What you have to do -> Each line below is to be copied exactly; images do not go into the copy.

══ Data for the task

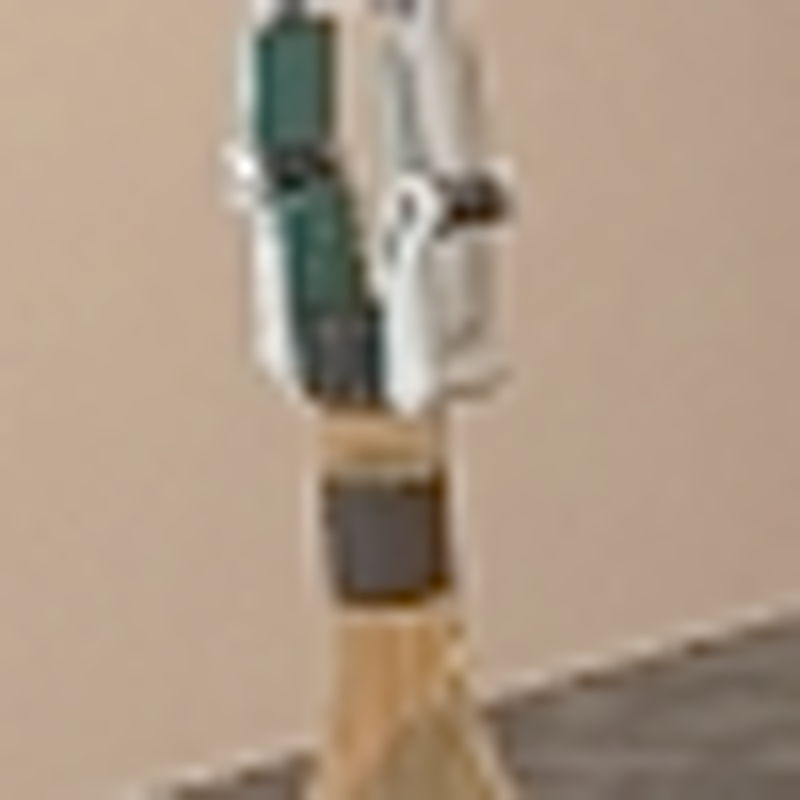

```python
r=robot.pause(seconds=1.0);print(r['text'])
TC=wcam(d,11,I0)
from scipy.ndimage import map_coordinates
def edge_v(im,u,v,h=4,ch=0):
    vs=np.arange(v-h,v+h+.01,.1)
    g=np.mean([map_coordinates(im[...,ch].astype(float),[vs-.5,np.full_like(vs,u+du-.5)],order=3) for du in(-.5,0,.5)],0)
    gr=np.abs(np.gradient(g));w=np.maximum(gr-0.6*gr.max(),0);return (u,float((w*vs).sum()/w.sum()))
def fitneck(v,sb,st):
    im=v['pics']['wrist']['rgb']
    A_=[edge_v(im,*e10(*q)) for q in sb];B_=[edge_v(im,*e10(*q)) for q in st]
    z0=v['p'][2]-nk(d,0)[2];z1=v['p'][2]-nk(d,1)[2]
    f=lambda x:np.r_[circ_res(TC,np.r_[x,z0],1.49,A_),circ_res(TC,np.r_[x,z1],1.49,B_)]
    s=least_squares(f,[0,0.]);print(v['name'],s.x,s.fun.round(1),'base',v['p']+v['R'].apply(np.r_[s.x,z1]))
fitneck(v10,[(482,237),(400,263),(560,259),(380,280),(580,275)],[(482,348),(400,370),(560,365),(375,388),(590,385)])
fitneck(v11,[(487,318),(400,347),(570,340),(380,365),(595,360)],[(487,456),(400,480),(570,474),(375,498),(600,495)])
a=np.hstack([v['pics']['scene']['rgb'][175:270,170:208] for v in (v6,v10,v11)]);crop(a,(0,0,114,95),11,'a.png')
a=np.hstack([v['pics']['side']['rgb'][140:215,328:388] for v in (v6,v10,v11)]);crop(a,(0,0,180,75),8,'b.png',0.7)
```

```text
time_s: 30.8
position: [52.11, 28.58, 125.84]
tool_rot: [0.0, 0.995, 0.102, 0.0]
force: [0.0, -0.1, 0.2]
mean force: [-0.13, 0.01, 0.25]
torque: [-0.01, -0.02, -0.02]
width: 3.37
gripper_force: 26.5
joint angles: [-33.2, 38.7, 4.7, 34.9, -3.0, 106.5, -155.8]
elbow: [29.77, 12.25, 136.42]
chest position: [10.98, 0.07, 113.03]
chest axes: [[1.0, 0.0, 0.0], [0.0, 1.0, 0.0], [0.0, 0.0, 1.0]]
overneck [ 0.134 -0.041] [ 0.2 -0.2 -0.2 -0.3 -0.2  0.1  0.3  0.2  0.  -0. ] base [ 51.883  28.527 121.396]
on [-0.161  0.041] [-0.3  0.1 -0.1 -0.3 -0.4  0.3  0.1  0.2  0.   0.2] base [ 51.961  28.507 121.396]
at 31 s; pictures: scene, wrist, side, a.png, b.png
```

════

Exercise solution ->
```python
r=robot.pause(seconds=1.0);print(r['text'])
TC=wcam(d,11,I0)
from scipy.ndimage import map_coordinates
def edge_v(im,u,v,h=4,ch=0):
    vs=np.arange(v-h,v+h+.01,.1)
    g=np.mean([map_coordinates(im[...,ch].astype(float),[vs-.5,np.full_like(vs,u+du-.5)],order=3) for du in(-.5,0,.5)],0)
    gr=np.abs(np.gradient(g));w=np.maximum(gr-0.6*gr.max(),0);return (u,float((w*vs).sum()/w.sum()))
def fitneck(v,sb,st):
    im=v['pics']['wrist']['rgb']
    A_=[edge_v(im,*e10(*q)) for q in sb];B_=[edge_v(im,*e10(*q)) for q in st]
    z0=v['p'][2]-nk(d,0)[2];z1=v['p'][2]-nk(d,1)[2]
    f=lambda x:np.r_[circ_res(TC,np.r_[x,z0],1.49,A_),circ_res(TC,np.r_[x,z1],1.49,B_)]
    s=least_squares(f,[0,0.]);print(v['name'],s.x,s.fun.round(1),'base',v['p']+v['R'].apply(np.r_[s.x,z1]))
fitneck(v10,[(482,237),(400,263),(560,259),(380,280),(580,275)],[(482,348),(400,370),(560,365),(375,388),(590,385)])
fitneck(v11,[(487,318),(400,347),(570,340),(380,365),(595,360)],[(487,456),(400,480),(570,474),(375,498),(600,495)])
a=np.hstack([v['pics']['scene']['rgb'][175:270,170:208] for v in (v6,v10,v11)]);crop(a,(0,0,114,95),11,'a.png')
a=np.hstack([v['pics']['side']['rgb'][140:215,328:388] for v in (v6,v10,v11)]);crop(a,(0,0,180,75),8,'b.png',0.7)
```

```text
time_s: 30.8
position: [52.11, 28.58, 125.84]
tool_rot: [0.0, 0.995, 0.102, 0.0]
force: [0.0, -0.1, 0.2]
mean force: [-0.13, 0.01, 0.25]
torque: [-0.01, -0.02, -0.02]
width: 3.37
gripper_force: 26.5
joint angles: [-33.2, 38.7, 4.7, 34.9, -3.0, 106.5, -155.8]
elbow: [29.77, 12.25, 136.42]
chest position: [10.98, 0.07, 113.03]
chest axes: [[1.0, 0.0, 0.0], [0.0, 1.0, 0.0], [0.0, 0.0, 1.0]]
overneck [ 0.134 -0.041] [ 0.2 -0.2 -0.2 -0.3 -0.2  0.1  0.3  0.2  0.  -0. ] base [ 51.883  28.527 121.396]
on [-0.161  0.041] [-0.3  0.1 -0.1 -0.3 -0.4  0.3  0.1  0.2  0.   0.2] base [ 51.961  28.507 121.396]
at 31 s; pictures: scene, wrist, side, a.png, b.png
```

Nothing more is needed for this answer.